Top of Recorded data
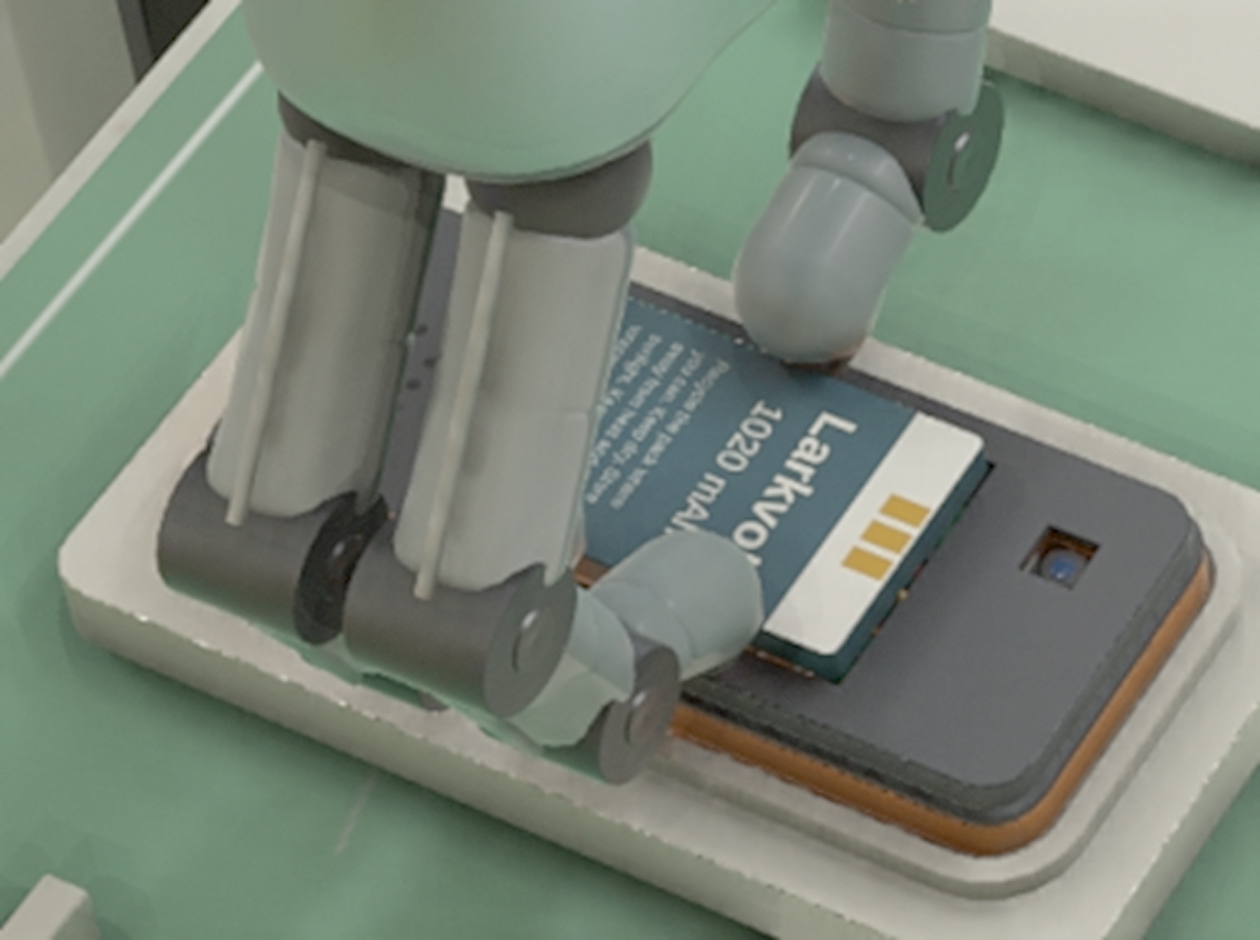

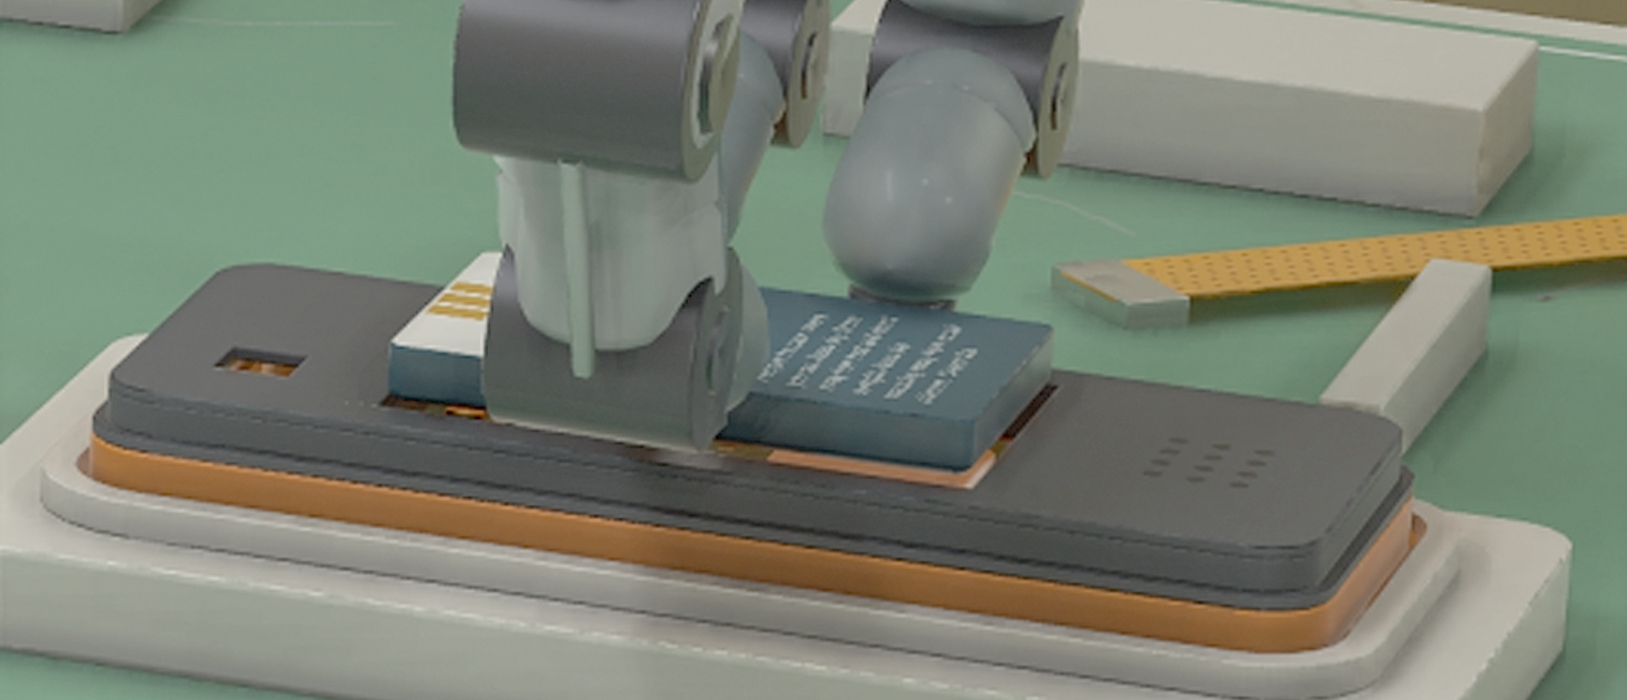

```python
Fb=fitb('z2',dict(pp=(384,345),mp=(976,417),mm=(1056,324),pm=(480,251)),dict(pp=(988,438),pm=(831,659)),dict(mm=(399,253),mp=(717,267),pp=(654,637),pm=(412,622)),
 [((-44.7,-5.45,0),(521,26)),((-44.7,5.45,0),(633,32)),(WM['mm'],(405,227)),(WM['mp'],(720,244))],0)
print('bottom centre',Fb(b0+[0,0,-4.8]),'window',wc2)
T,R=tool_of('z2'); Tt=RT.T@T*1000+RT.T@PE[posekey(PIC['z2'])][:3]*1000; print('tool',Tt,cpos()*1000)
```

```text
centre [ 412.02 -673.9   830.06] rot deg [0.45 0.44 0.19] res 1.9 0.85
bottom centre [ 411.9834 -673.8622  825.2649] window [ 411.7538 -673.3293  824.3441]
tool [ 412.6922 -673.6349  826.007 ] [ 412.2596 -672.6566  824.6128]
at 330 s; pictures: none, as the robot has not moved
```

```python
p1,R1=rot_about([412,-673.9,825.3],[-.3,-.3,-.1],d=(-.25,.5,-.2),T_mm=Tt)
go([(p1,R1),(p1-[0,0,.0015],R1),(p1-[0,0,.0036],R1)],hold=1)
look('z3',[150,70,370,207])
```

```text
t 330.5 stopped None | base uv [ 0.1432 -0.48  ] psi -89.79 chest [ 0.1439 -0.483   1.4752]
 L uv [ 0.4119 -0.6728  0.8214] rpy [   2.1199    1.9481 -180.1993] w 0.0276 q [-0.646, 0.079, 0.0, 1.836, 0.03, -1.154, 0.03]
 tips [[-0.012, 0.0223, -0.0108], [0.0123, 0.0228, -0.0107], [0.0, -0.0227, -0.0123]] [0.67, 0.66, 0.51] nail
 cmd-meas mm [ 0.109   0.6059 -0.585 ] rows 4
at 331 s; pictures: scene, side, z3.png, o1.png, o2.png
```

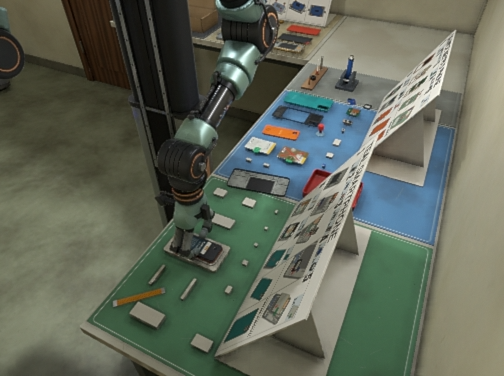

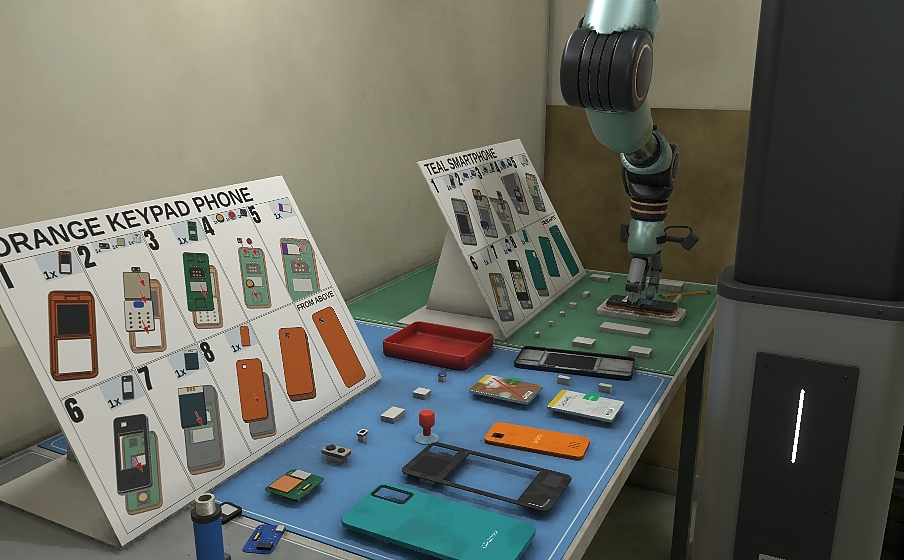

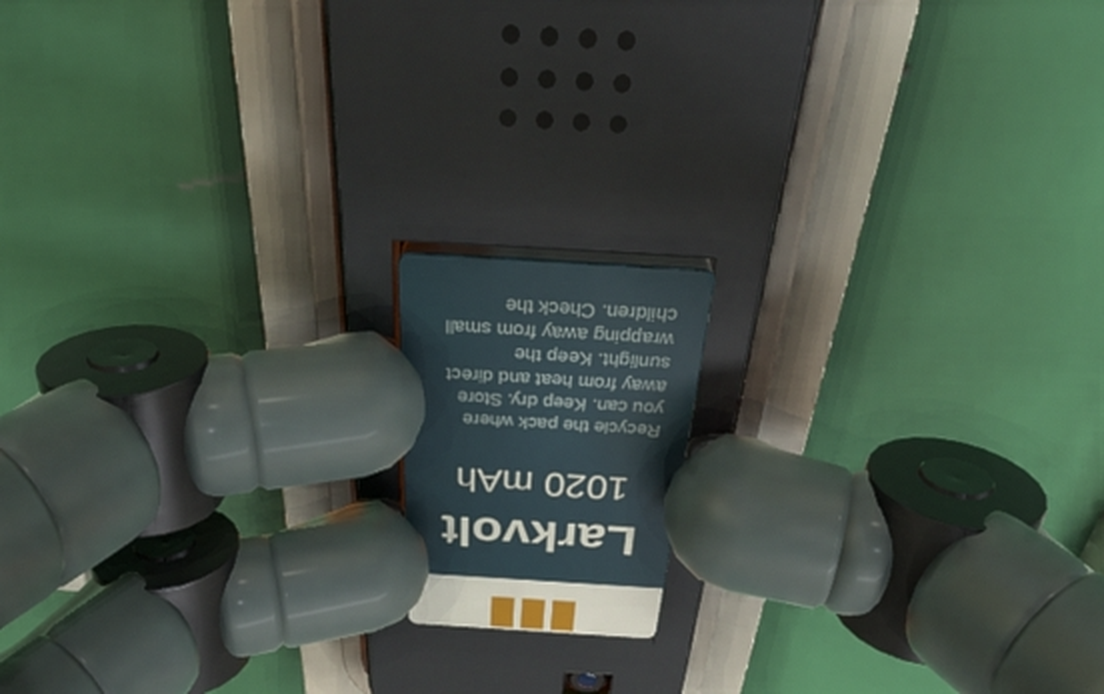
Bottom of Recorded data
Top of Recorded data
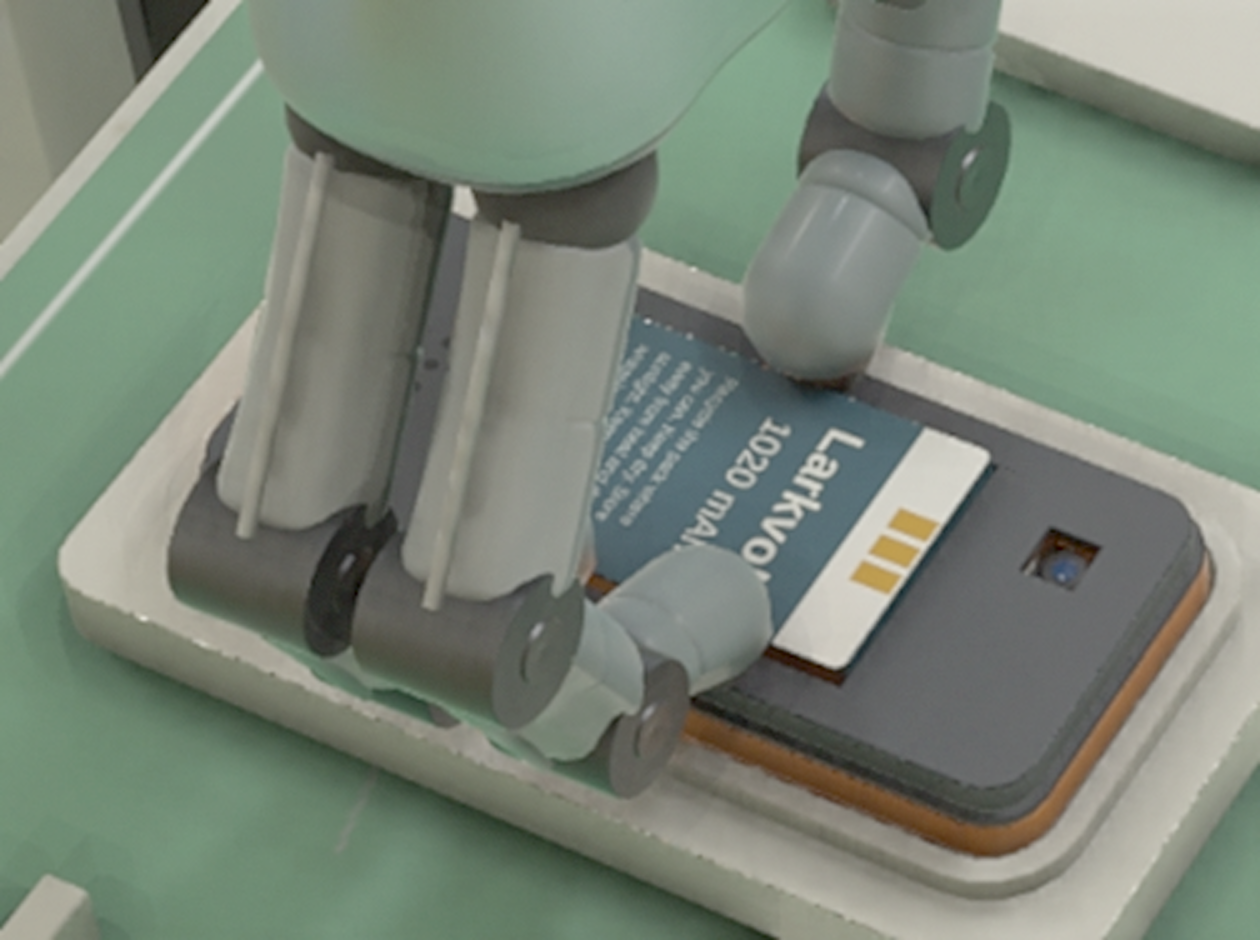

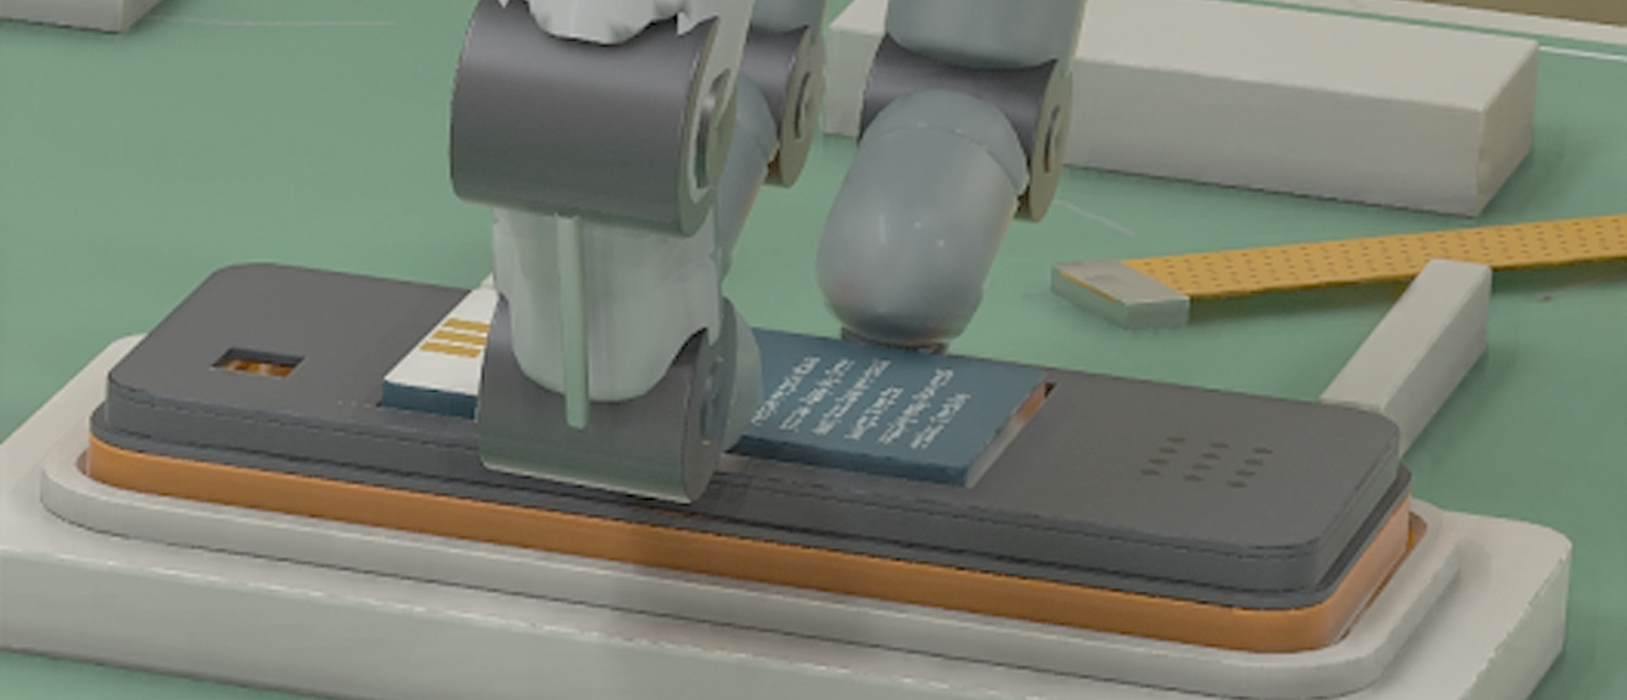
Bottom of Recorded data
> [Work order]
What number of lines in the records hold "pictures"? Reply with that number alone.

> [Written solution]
2